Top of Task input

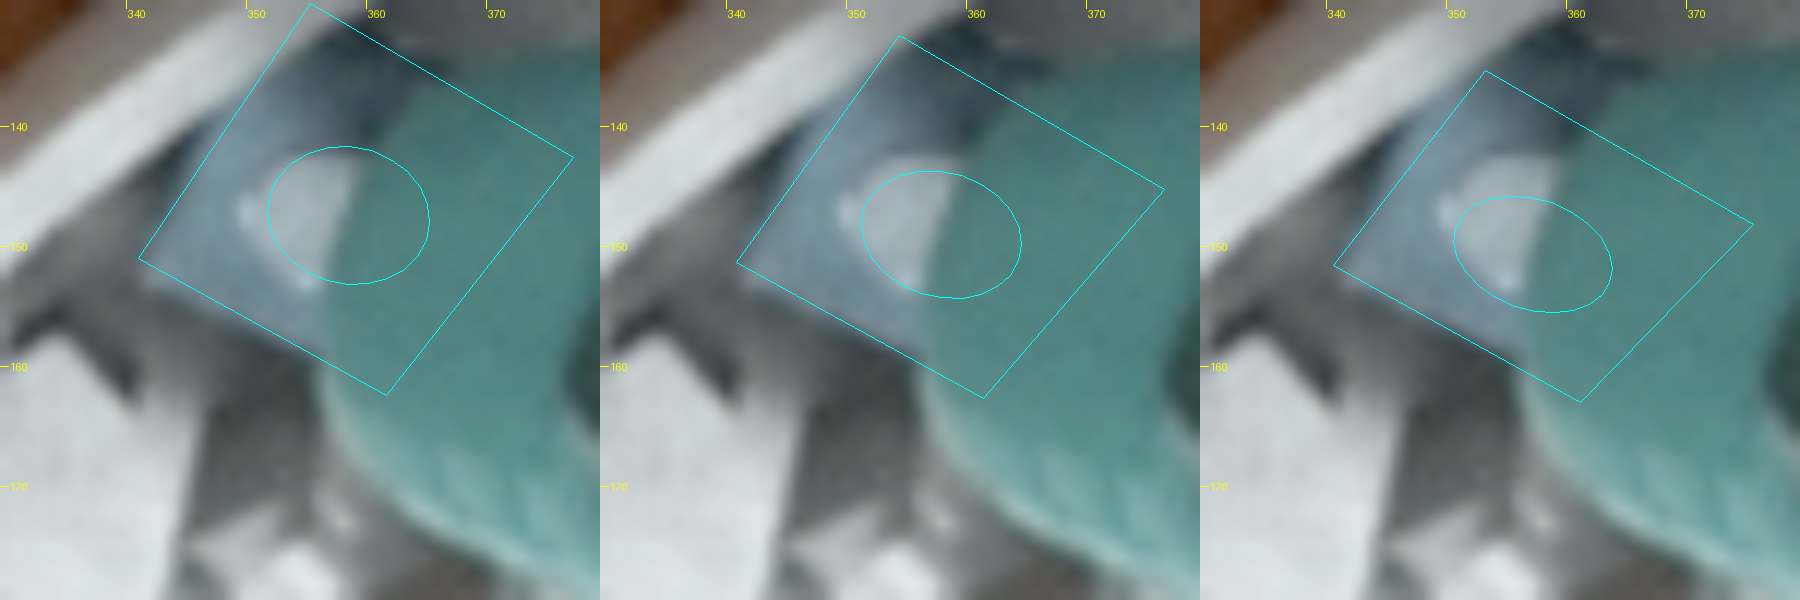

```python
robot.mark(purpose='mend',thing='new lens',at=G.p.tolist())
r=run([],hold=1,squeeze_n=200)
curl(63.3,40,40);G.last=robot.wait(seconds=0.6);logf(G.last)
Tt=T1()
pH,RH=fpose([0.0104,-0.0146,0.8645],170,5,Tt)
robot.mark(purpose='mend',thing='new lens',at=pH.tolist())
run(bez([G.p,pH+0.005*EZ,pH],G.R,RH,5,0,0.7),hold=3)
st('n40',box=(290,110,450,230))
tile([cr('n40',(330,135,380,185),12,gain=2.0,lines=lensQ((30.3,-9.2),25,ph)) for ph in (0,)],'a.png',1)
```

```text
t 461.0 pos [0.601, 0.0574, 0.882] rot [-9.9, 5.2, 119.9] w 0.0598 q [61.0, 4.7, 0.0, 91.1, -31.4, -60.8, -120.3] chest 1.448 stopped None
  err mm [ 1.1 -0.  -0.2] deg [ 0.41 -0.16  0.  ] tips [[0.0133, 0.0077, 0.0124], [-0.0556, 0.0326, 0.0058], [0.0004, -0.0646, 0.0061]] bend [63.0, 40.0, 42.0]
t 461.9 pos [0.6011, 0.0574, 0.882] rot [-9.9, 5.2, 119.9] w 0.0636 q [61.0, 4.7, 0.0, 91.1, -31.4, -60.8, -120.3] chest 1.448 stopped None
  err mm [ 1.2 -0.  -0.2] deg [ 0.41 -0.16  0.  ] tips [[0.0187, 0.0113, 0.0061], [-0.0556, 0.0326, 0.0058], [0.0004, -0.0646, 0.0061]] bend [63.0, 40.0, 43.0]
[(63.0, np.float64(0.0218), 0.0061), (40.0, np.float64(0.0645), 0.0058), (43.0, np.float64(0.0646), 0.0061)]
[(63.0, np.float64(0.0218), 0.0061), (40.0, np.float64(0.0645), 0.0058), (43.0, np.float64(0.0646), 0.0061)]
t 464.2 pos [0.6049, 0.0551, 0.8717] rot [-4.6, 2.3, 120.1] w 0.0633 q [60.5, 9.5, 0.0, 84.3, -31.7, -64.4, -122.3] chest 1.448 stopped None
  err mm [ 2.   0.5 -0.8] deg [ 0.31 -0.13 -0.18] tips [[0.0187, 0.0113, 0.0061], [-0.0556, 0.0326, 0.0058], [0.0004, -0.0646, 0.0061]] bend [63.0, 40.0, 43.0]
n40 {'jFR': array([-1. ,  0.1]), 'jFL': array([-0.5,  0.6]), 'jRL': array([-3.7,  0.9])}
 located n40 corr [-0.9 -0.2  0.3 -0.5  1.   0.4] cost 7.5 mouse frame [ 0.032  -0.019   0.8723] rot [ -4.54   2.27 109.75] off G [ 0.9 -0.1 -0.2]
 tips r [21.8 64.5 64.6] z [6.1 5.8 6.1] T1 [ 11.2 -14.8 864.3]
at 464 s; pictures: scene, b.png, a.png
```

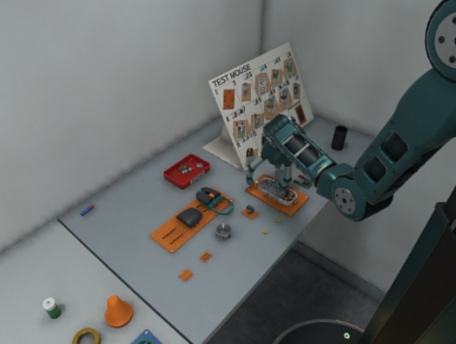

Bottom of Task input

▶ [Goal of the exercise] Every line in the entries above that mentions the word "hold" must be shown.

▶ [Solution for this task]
r=run([],hold=1,squeeze_n=200)
run(bez([G.p,pH+0.005*EZ,pH],G.R,RH,5,0,0.7),hold=3)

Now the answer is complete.